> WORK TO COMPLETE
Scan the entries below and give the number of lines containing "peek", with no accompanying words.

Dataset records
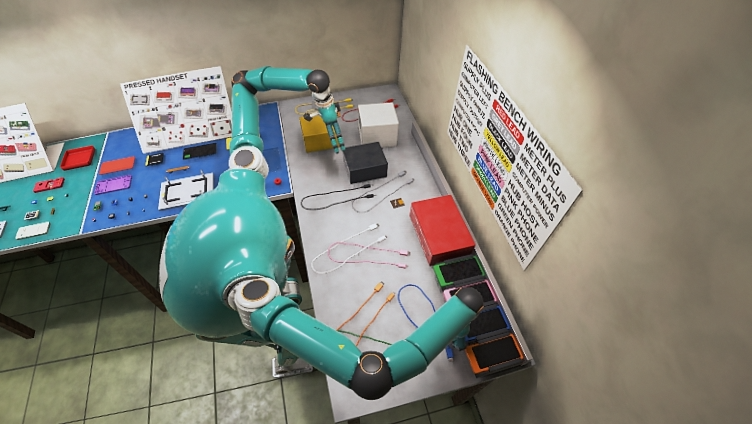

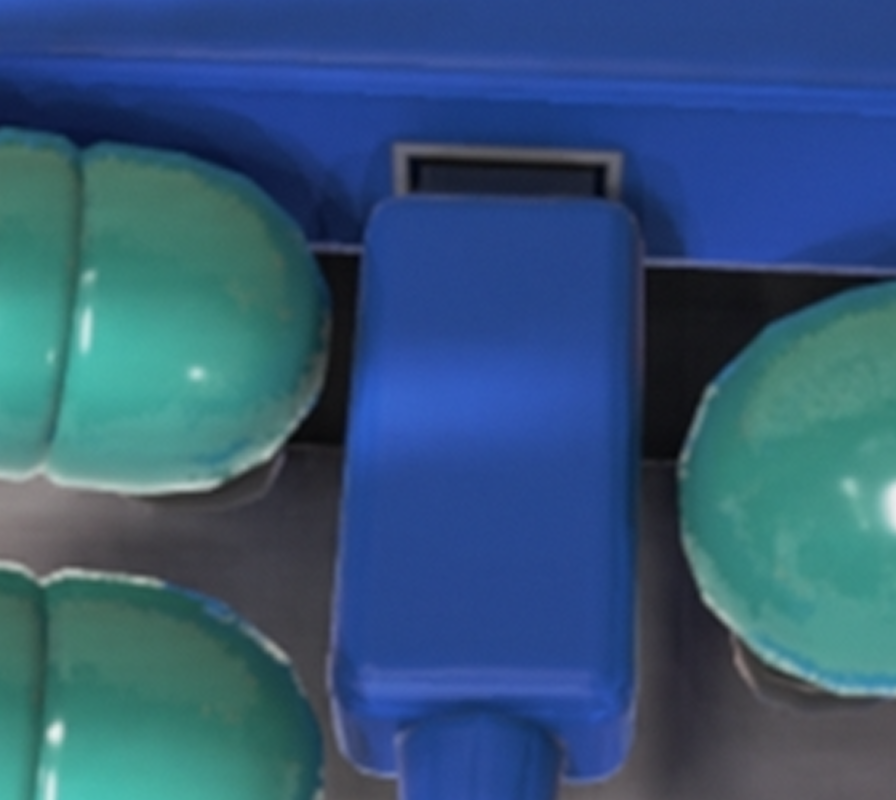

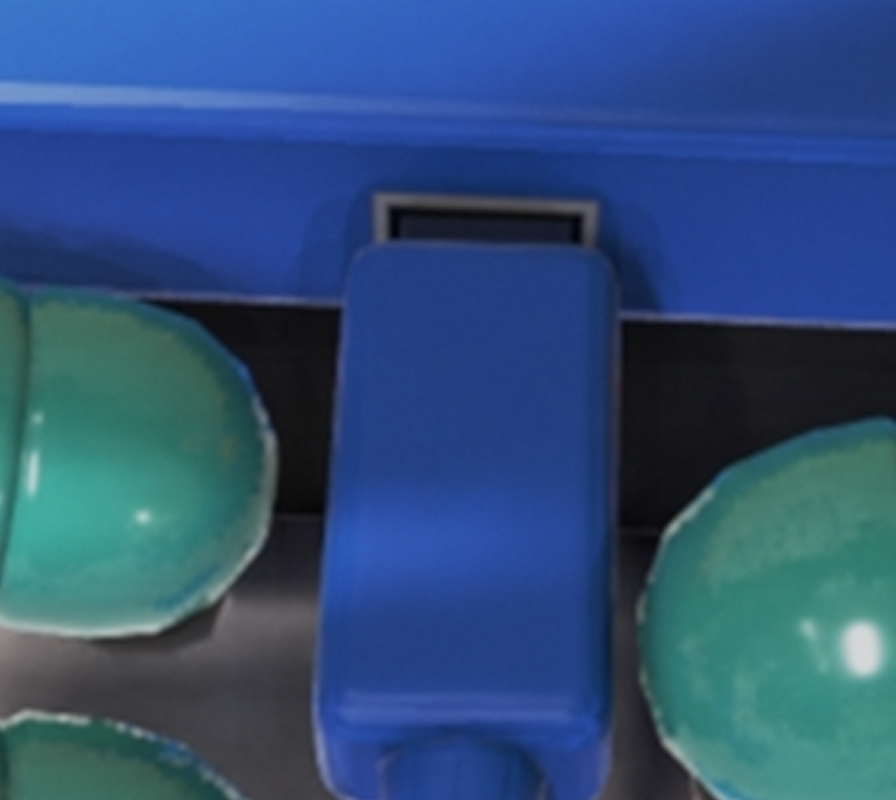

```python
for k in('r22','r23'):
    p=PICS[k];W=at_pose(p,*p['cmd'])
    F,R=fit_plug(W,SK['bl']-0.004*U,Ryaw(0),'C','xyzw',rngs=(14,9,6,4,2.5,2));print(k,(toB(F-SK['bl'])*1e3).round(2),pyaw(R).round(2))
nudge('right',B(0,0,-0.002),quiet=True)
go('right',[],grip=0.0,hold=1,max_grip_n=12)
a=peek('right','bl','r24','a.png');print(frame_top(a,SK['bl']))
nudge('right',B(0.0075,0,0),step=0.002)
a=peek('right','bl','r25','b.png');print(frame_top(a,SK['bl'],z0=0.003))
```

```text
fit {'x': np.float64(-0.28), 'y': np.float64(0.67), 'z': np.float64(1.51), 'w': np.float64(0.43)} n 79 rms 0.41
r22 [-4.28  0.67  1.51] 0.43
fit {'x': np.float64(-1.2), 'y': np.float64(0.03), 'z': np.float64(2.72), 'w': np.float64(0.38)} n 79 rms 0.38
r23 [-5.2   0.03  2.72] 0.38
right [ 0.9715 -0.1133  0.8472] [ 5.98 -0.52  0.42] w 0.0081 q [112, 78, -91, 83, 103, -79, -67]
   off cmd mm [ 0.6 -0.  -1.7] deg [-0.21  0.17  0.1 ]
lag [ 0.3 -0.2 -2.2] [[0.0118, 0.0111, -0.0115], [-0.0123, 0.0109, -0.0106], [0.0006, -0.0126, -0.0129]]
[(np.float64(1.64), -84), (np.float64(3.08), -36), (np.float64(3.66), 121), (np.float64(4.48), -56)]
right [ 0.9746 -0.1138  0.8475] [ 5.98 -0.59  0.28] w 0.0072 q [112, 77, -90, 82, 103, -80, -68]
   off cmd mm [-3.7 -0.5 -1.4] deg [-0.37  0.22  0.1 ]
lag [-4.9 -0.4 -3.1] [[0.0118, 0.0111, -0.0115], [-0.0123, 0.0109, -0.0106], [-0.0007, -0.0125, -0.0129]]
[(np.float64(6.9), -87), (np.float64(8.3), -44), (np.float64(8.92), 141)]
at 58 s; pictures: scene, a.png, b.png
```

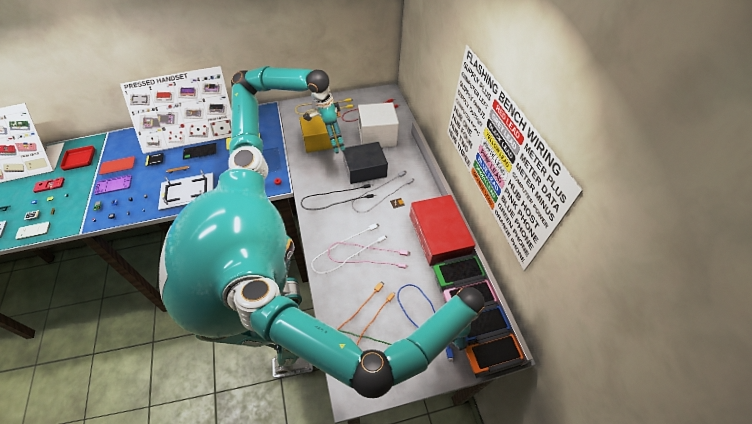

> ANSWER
2